Let’s examine using lines of code as a metric. This sounds like a great measure – after all, a developer needs to write code to tell the computer to do something, right? Well, if lines of code are what you measure productivity on, you’ll get lines of code, in spades.
Here’s a quick example that jumps to mind from my own experience. In updating some date calculation routines, I came across a previously-written, 100-line routine that needed to be modified. Yes, the code worked, but it needed to be extended.
One thing struck me almost immediately when I started looking at this routine; whoever developed it did not make use of date routines available within the language that we were using! The result was that this routine was much longer and more complex than it needed to be. By leveraging date features available with the language, I was able to shrink this routine to less than 20 lines of code.
Was the programmer who wrote an unnecessarily long routine truly “productive?” Maybe this individual didn’t know about these features, but should have taken the time to learn them. The result would have been more maintainable code, even if it took a little longer for that person to actually write the routine. If you are counting lines of code without taking time to put in conditions that make this type of coding unacceptable – something that will introduce more overhead and organizational gymnastics – this is what you will get.
And what about my lines of code count in this scenario? Shouldn’t I receive some type of credit for shrinking lines of code, since reducing the complexity made this routine more understandable and maintainable?
Let’s assume that I received credit for any new code that I wrote, including full credit for the lines of code that resulted from my re-factoring someone else’s code. Did this mean that other individual was rated as productive as well, even though he/she wrote something that was begging to be re-worked later? (In this case, much later; the code in question was a few years old by the time I encountered it.)
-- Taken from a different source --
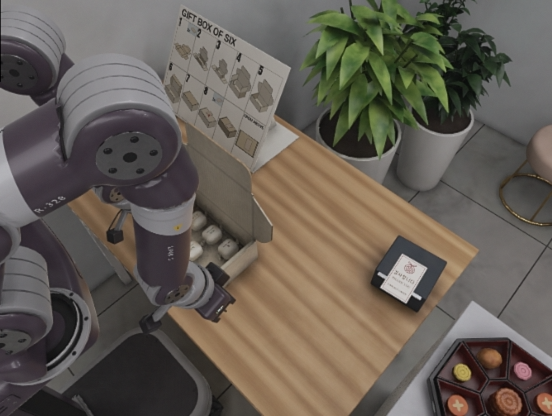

The lines of code metric is the simplest to explain (and I won’t bother with the others), but it surfaces the one key tenet:
Using a single metric does not measure true productivity.
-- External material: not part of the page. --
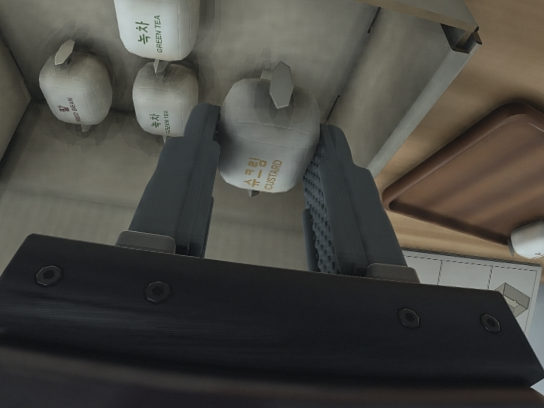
And if you insist on using a simple metric to gauge complex work, you will need add rules around what is acceptable and not acceptable to avoid incenting individuals into "gaming" you – working towards an end result that ultimately does not do you any favors. And that adds overhead to your organization without adding any real benefit.
Don't get me wrong, metrics can be good. However, if you manage complex work, then you need to examine a series of metrics in order to gauge how well you are performing.